Der 1×11 Antrieb ist ein großer Trend. SRAM hat dank des Feedbacks vieler Käufer und der eigenen Athleten erkannt, dass ein Großteil effektiv nur 11 Kombinationen des 2×10 Antriebs nutzen. Bei einer sinnvollen Abstufung der Kassette sind diese Kombinationen mit nur einem Kettenblatt realisierbar. Neben vielen Vorteilen wie aufgeräumten Cockpit, Gewichtsersparnis und weniger Verschleiß, können Rahmenhersteller z.B. den Drehpunkt des Hinterbaus optimal auf ein Kettenblatt abstimmen oder kürzere Kettenstreben verbauen. Aus diesem Grund haben wir uns die Frage gestellt, warum jetzt 1×12?

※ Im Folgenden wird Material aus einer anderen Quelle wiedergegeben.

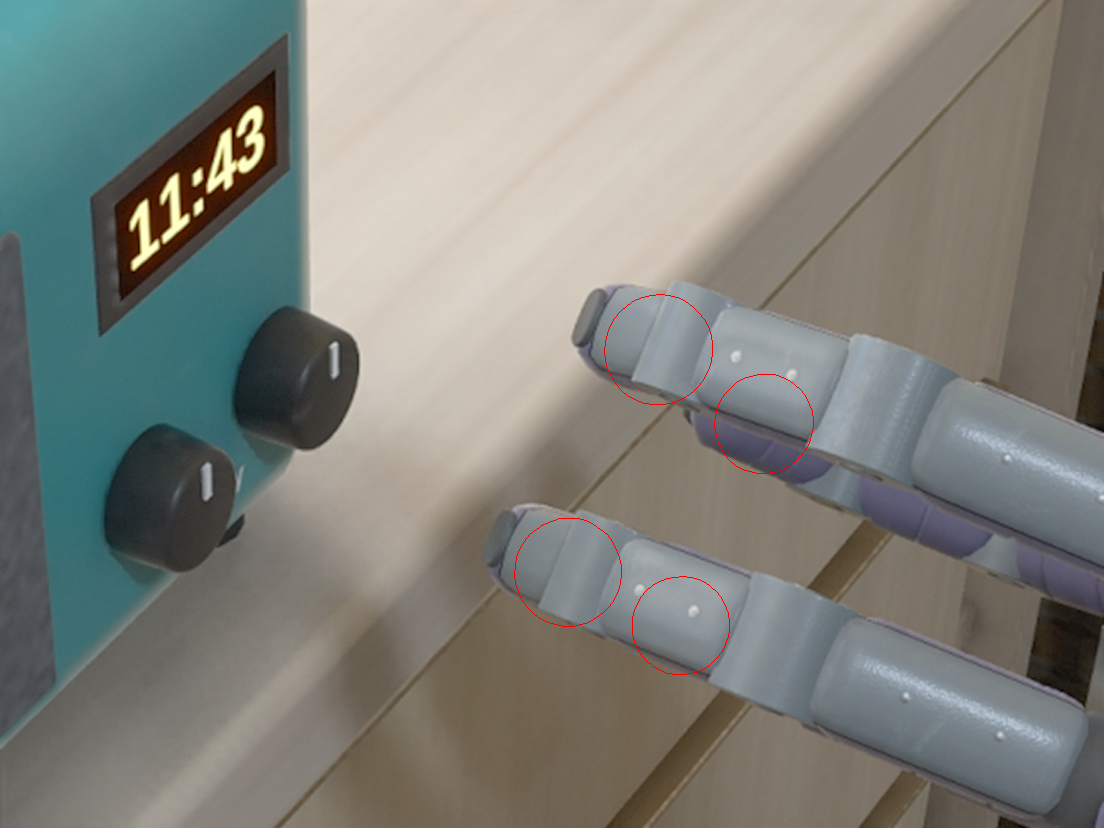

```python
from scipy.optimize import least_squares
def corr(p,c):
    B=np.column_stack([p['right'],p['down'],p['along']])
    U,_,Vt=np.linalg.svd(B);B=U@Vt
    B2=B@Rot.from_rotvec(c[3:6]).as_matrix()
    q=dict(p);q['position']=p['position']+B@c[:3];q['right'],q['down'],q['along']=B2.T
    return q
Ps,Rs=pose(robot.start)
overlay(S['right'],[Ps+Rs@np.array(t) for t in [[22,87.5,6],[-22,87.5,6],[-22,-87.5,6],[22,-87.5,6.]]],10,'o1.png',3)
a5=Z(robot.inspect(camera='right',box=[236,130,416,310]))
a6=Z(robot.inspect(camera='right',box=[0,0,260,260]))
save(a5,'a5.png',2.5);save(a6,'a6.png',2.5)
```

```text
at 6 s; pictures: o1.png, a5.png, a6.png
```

Auch wenn die 11 Gänge von 1×11 sinnvoll abgestuft sind, bleibt es stets ein Kompromiss. Entweder ist die Kombination aus Kettenblatt und Kassette oben“ oder „unten“ zu kurz. Auf den Punkt gebracht fehlt entweder an steilen Bergen ein leichterer oder bergab ein schwerer Gang. Auch dies ist ein Feedback vieler Fahrer und Athleten. Genau hier setzt das Eagle Konzept an und erweitert die Kassette um ein zusätzliches Blatt mit 50 Zähnen, was die Bandbreite im Vergleich zu 11-fach von 420 % (10-42) auf 500 % (10-50) anhebt.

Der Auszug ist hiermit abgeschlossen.